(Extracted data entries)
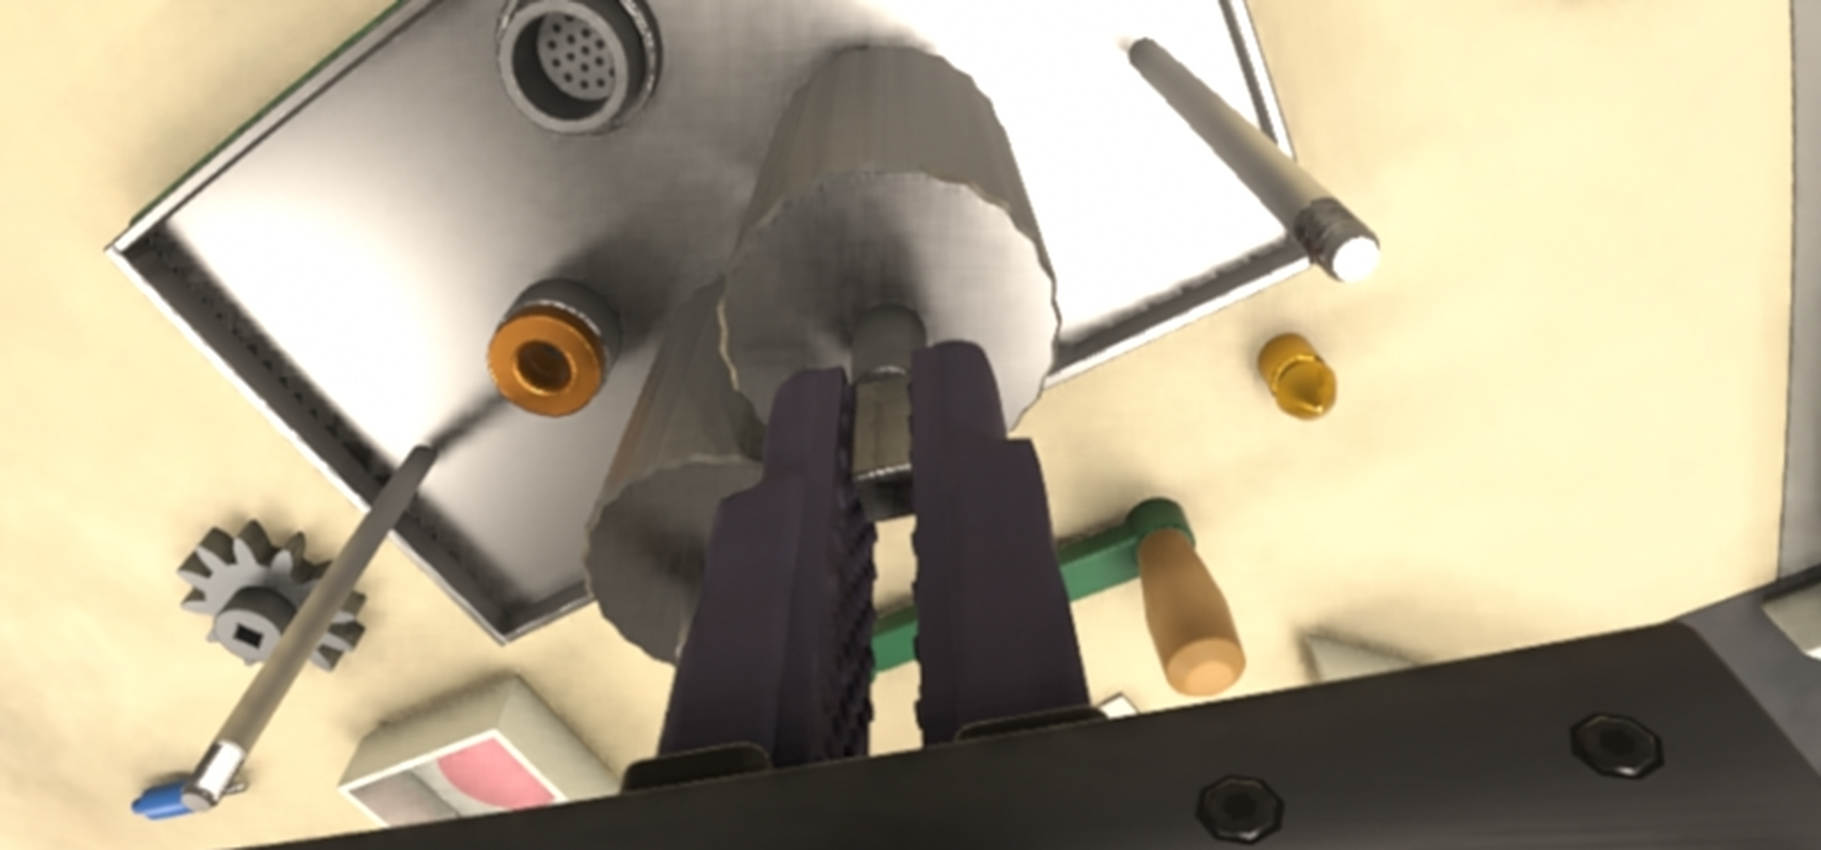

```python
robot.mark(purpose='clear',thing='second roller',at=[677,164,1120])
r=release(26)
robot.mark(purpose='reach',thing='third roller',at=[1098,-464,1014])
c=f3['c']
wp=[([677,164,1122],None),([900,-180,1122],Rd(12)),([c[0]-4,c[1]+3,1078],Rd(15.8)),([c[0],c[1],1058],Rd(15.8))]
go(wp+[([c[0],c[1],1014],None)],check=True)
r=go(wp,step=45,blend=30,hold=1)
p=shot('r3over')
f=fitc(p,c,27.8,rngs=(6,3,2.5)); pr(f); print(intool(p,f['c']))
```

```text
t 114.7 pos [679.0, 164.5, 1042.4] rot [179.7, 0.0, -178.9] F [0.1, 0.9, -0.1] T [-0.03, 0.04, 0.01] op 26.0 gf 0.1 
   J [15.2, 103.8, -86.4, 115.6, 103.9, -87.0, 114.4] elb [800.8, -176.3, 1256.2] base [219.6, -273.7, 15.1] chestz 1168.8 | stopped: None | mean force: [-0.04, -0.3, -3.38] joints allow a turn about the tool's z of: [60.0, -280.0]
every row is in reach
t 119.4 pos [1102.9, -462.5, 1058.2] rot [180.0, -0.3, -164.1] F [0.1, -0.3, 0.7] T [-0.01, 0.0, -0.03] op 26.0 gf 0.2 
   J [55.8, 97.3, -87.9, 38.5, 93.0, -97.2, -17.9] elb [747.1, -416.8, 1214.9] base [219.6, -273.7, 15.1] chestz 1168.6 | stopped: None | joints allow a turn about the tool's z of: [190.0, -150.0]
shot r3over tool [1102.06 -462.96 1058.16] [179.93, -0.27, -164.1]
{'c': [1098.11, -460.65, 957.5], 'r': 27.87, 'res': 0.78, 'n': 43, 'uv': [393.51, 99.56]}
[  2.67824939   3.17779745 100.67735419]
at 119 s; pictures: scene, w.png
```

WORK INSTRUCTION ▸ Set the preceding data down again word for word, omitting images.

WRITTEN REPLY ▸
```python
robot.mark(purpose='clear',thing='second roller',at=[677,164,1120])
r=release(26)
robot.mark(purpose='reach',thing='third roller',at=[1098,-464,1014])
c=f3['c']
wp=[([677,164,1122],None),([900,-180,1122],Rd(12)),([c[0]-4,c[1]+3,1078],Rd(15.8)),([c[0],c[1],1058],Rd(15.8))]
go(wp+[([c[0],c[1],1014],None)],check=True)
r=go(wp,step=45,blend=30,hold=1)
p=shot('r3over')
f=fitc(p,c,27.8,rngs=(6,3,2.5)); pr(f); print(intool(p,f['c']))
```

```text
t 114.7 pos [679.0, 164.5, 1042.4] rot [179.7, 0.0, -178.9] F [0.1, 0.9, -0.1] T [-0.03, 0.04, 0.01] op 26.0 gf 0.1 
   J [15.2, 103.8, -86.4, 115.6, 103.9, -87.0, 114.4] elb [800.8, -176.3, 1256.2] base [219.6, -273.7, 15.1] chestz 1168.8 | stopped: None | mean force: [-0.04, -0.3, -3.38] joints allow a turn about the tool's z of: [60.0, -280.0]
every row is in reach
t 119.4 pos [1102.9, -462.5, 1058.2] rot [180.0, -0.3, -164.1] F [0.1, -0.3, 0.7] T [-0.01, 0.0, -0.03] op 26.0 gf 0.2 
   J [55.8, 97.3, -87.9, 38.5, 93.0, -97.2, -17.9] elb [747.1, -416.8, 1214.9] base [219.6, -273.7, 15.1] chestz 1168.6 | stopped: None | joints allow a turn about the tool's z of: [190.0, -150.0]
shot r3over tool [1102.06 -462.96 1058.16] [179.93, -0.27, -164.1]
{'c': [1098.11, -460.65, 957.5], 'r': 27.87, 'res': 0.78, 'n': 43, 'uv': [393.51, 99.56]}
[  2.67824939   3.17779745 100.67735419]
at 119 s; pictures: scene, w.png
```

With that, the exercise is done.